The high temperature (in degrees Fahrenheit), $x$, and the ice cream sales for a local store, $y$, are related by the regression line equation $\mathrm{y}=8.791 \mathrm{x}-392.966$.
Find the amount of sales predicted by the model if the high temperature is $\mathrm{x}=94^{\circ} \mathrm{F}$. Give your answer as a monetary amount rounded to the nearest cent.
$\$ 238.39$
$\$ 832.39$
$\$ 233.39$
$\$ 433.39$
Final Answer: The predicted sales when the temperature is 94 degrees Fahrenheit is approximately \(\boxed{433.39}\) dollars.
Step 1 :Given the regression line equation \(y = 8.791x - 392.966\), where \(x\) is the high temperature in degrees Fahrenheit and \(y\) is the ice cream sales for a local store.

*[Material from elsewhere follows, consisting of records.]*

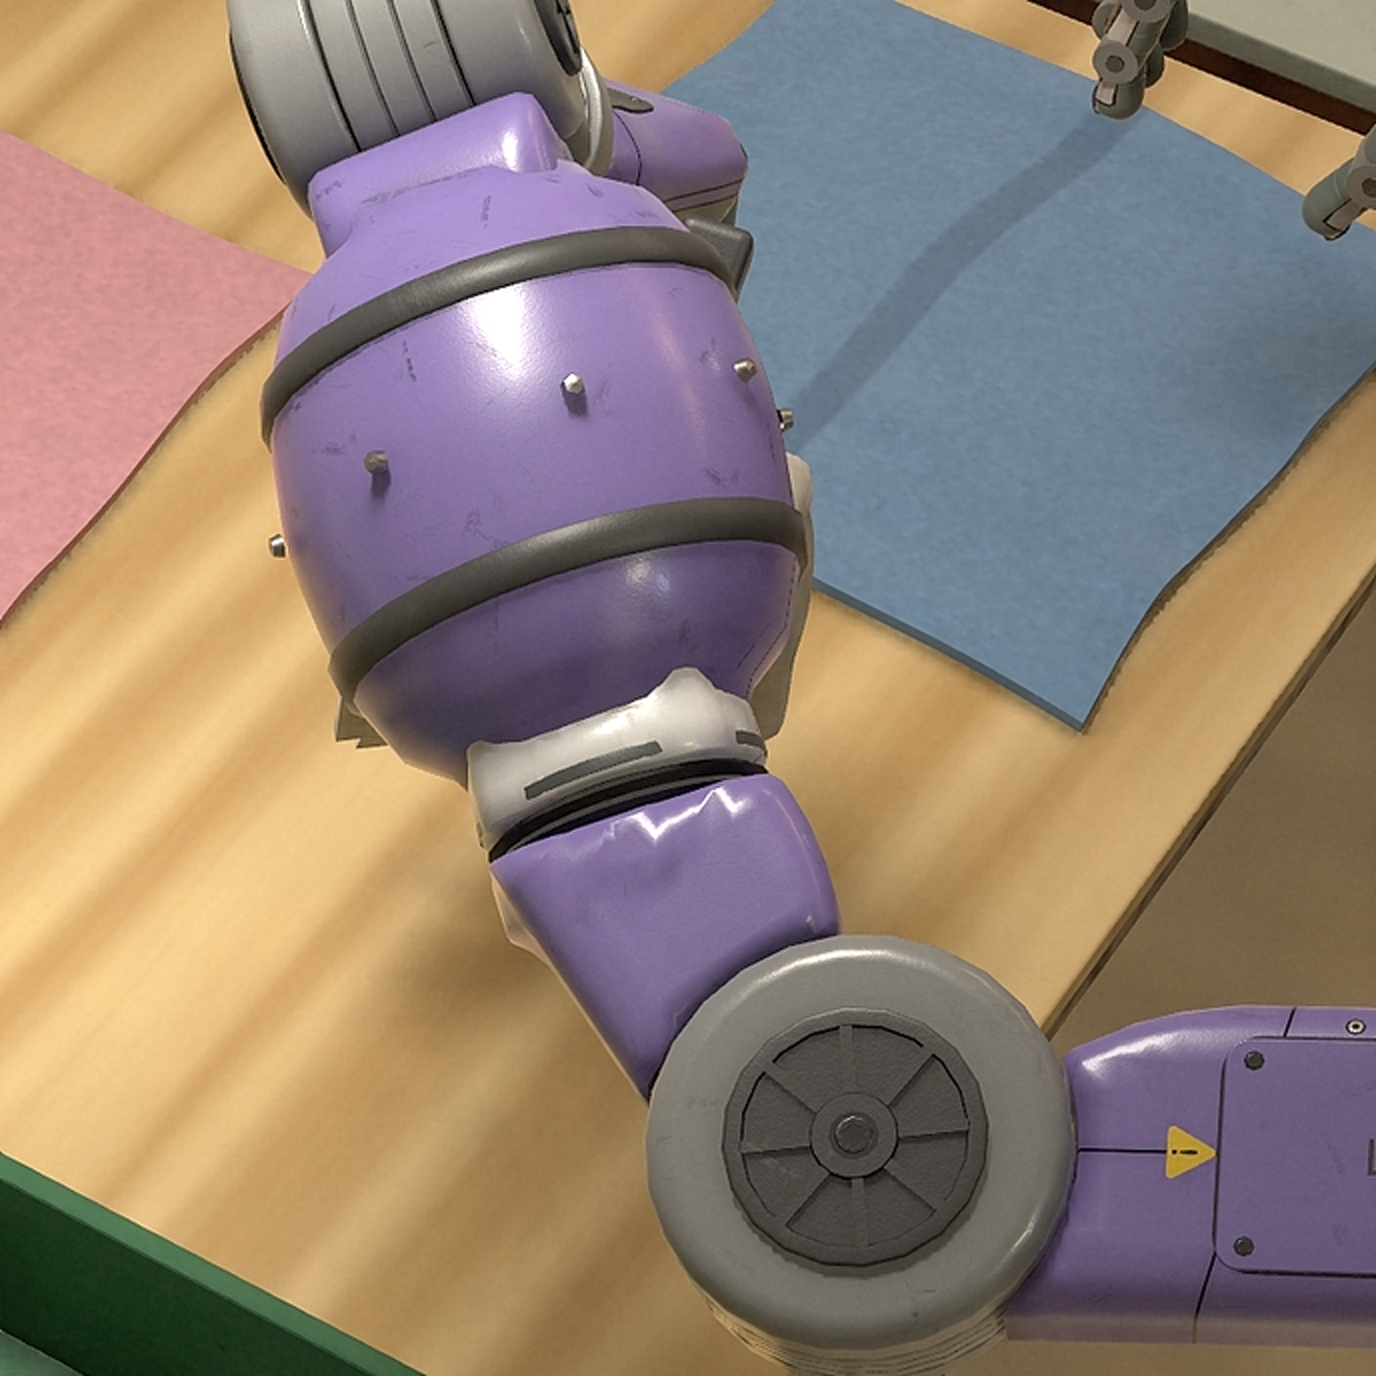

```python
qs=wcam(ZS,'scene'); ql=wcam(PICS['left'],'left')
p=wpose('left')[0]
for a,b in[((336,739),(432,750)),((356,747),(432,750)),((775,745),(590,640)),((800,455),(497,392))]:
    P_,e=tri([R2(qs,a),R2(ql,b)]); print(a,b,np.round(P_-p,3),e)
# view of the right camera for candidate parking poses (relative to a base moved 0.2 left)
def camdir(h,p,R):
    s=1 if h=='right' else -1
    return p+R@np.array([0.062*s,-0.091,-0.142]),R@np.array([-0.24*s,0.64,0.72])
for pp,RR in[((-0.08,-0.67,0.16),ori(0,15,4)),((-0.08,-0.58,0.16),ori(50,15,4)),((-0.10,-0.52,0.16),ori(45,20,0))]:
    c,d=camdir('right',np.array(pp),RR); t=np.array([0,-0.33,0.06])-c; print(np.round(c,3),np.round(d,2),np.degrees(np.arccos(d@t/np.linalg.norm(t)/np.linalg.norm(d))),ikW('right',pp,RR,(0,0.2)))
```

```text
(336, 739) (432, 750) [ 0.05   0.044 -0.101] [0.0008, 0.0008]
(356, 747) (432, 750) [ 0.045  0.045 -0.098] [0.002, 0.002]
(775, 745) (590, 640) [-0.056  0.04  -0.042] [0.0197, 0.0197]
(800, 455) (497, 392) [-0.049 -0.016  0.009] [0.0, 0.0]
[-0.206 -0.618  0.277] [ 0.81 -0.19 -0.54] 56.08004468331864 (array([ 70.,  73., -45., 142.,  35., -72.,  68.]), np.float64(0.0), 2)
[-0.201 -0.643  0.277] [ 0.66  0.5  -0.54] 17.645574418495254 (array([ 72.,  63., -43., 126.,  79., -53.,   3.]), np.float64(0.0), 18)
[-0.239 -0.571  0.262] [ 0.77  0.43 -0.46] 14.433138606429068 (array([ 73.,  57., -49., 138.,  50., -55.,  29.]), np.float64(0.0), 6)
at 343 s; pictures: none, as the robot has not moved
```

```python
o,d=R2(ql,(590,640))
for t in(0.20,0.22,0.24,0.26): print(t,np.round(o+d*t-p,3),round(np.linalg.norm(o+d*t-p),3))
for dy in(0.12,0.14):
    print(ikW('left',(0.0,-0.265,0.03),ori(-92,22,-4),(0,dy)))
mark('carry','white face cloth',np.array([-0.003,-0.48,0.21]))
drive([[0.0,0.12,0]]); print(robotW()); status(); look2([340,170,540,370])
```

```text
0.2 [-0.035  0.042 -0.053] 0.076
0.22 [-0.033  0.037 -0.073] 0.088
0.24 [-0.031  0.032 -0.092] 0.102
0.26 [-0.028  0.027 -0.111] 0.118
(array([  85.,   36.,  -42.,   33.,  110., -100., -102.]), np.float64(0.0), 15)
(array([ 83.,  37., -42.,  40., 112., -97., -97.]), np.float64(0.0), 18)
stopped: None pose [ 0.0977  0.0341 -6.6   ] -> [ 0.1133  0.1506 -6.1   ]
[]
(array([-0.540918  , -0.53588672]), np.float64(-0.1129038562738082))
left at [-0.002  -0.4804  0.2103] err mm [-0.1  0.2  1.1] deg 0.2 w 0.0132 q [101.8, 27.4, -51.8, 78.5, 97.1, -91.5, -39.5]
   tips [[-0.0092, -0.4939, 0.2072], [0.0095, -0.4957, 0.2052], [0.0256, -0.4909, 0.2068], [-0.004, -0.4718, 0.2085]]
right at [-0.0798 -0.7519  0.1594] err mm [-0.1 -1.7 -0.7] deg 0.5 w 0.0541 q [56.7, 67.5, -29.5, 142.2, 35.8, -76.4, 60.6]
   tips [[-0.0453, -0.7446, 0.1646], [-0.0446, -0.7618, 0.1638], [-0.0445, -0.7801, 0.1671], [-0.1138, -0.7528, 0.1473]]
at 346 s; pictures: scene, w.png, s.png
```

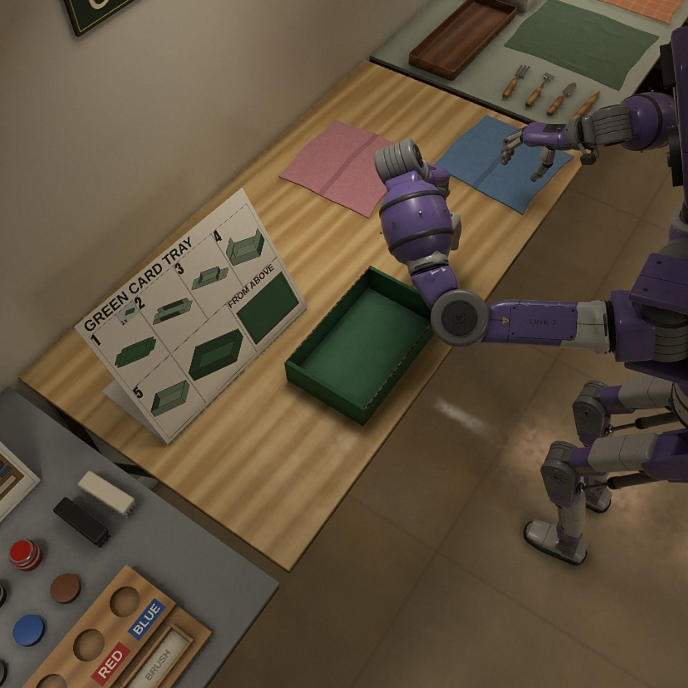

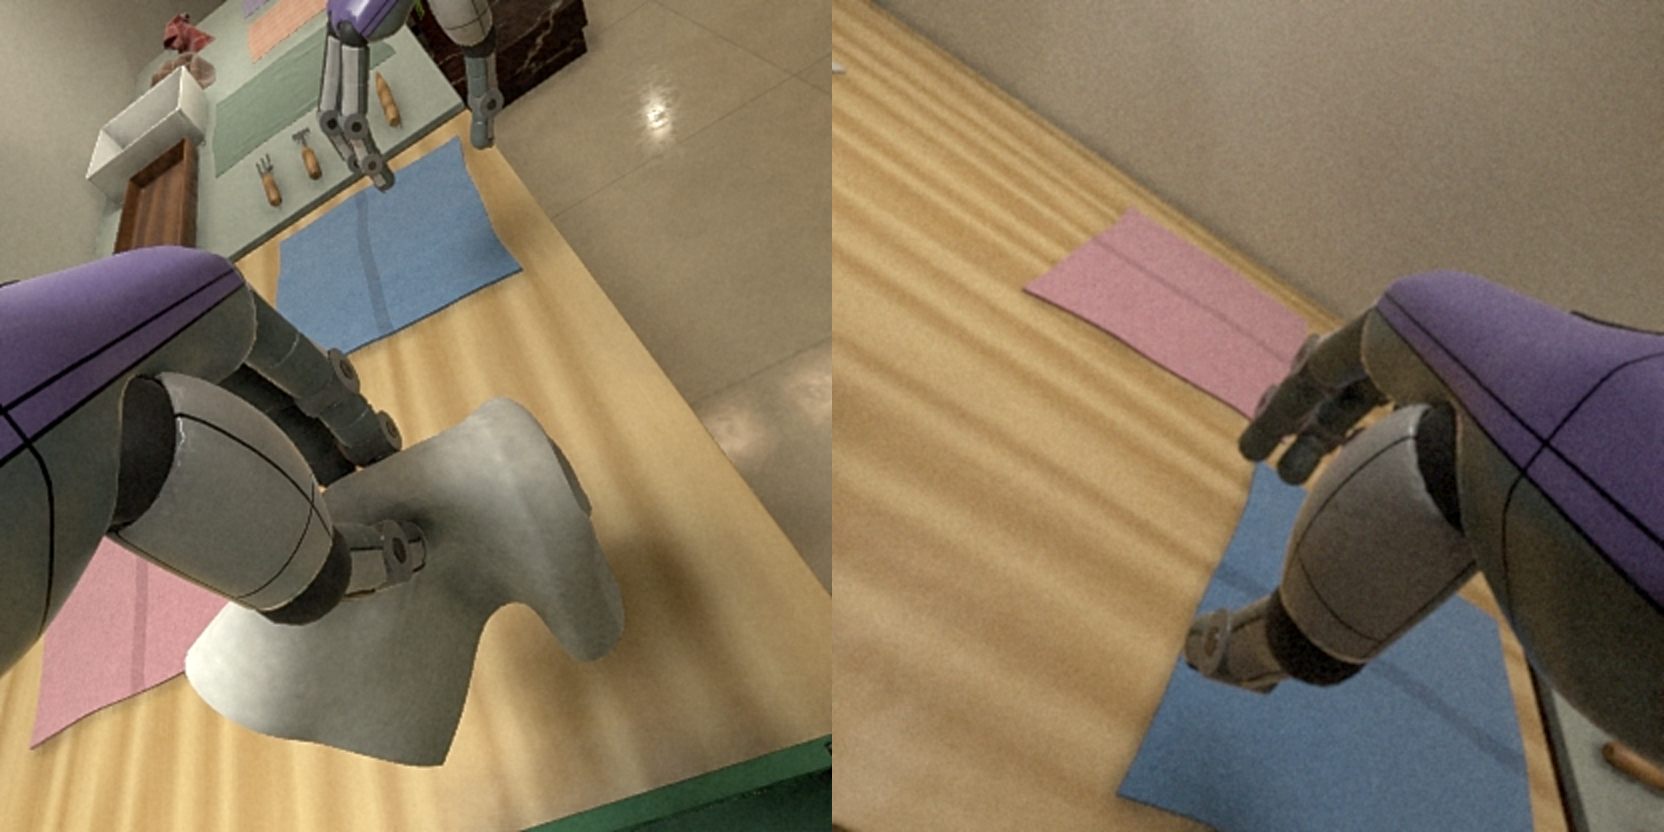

Step 2 :We are asked to find the predicted sales when the high temperature is 94 degrees Fahrenheit. This can be found by substituting \(x = 94\) into the regression line equation.
Step 3 :Substituting \(x = 94\) into the equation gives \(y = 8.791(94) - 392.966\).
Step 4 :Solving the equation gives \(y = 433.38800000000003\).
Step 5 :Rounding to the nearest cent gives \(y = 433.39\).
Step 6 :Final Answer: The predicted sales when the temperature is 94 degrees Fahrenheit is approximately \(\boxed{433.39}\) dollars.